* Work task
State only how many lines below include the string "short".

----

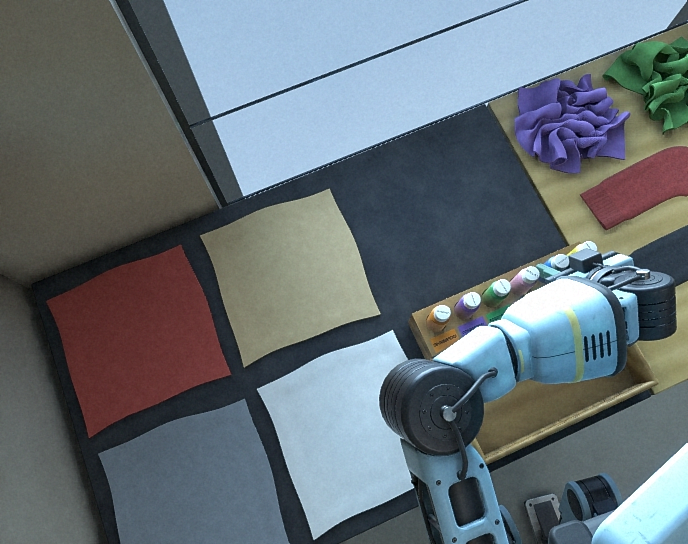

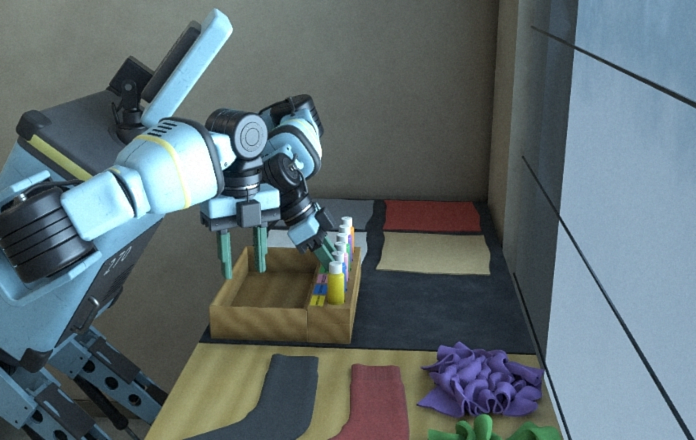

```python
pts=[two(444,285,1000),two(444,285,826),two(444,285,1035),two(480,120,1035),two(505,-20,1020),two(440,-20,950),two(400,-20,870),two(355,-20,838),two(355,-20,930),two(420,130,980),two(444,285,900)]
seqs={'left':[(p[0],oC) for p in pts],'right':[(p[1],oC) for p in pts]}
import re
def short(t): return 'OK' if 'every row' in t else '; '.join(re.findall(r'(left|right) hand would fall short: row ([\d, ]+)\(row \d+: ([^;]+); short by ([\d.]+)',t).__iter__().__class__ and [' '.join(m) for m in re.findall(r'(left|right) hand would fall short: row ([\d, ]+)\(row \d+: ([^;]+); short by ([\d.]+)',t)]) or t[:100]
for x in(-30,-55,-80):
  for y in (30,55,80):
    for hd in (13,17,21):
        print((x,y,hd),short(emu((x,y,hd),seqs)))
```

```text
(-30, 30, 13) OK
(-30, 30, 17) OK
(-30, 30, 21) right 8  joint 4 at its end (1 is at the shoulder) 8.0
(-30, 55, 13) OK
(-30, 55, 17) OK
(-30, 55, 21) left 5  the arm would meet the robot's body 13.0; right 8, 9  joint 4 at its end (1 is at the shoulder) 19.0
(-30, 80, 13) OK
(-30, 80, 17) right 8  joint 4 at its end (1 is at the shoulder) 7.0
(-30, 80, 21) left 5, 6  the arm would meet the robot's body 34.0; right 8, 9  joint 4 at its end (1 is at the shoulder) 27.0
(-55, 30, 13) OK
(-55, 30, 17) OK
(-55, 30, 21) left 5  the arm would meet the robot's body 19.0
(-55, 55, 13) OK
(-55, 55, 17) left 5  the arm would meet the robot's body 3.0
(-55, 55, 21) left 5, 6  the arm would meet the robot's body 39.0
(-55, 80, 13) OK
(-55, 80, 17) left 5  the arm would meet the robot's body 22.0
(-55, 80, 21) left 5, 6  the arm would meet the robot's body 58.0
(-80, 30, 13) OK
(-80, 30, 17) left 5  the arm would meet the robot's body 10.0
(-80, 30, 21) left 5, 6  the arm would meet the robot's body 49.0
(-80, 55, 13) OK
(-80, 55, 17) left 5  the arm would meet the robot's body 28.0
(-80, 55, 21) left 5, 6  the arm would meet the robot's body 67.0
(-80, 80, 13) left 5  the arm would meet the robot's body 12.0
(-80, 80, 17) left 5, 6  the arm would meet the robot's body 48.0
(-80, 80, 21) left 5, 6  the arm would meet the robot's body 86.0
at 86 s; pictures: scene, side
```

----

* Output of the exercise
2